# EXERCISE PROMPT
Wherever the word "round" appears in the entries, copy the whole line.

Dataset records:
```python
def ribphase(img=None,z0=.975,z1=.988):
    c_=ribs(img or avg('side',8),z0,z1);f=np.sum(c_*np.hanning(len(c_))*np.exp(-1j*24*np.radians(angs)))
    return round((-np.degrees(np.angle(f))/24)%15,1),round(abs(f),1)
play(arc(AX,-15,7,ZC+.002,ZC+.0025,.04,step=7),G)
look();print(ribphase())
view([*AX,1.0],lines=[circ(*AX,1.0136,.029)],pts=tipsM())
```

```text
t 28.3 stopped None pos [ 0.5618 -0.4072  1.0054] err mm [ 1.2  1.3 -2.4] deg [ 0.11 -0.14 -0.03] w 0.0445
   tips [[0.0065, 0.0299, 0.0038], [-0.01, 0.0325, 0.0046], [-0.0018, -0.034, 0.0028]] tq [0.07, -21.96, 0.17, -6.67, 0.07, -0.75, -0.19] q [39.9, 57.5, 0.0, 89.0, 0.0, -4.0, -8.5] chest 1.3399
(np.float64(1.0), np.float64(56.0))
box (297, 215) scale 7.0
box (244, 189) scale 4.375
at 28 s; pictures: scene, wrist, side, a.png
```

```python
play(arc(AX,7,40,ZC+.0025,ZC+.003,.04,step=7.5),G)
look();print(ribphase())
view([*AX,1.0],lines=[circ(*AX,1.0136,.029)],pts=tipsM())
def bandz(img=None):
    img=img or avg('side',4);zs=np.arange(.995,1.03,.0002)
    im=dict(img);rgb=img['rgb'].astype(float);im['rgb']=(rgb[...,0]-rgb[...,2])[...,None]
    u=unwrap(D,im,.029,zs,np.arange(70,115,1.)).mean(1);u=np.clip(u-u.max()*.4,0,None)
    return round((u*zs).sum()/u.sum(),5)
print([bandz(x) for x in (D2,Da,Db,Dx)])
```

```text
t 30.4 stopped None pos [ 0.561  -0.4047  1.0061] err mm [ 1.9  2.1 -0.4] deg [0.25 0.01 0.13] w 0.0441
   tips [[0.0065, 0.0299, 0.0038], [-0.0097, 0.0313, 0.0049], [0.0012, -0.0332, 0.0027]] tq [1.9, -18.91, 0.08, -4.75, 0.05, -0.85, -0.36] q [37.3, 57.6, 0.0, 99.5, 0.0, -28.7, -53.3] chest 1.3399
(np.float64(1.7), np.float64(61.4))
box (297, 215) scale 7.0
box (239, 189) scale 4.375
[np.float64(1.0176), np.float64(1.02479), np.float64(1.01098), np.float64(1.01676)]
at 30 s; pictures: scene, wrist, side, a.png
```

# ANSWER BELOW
    return round((-np.degrees(np.angle(f))/24)%15,1),round(abs(f),1)
    return round((u*zs).sum()/u.sum(),5)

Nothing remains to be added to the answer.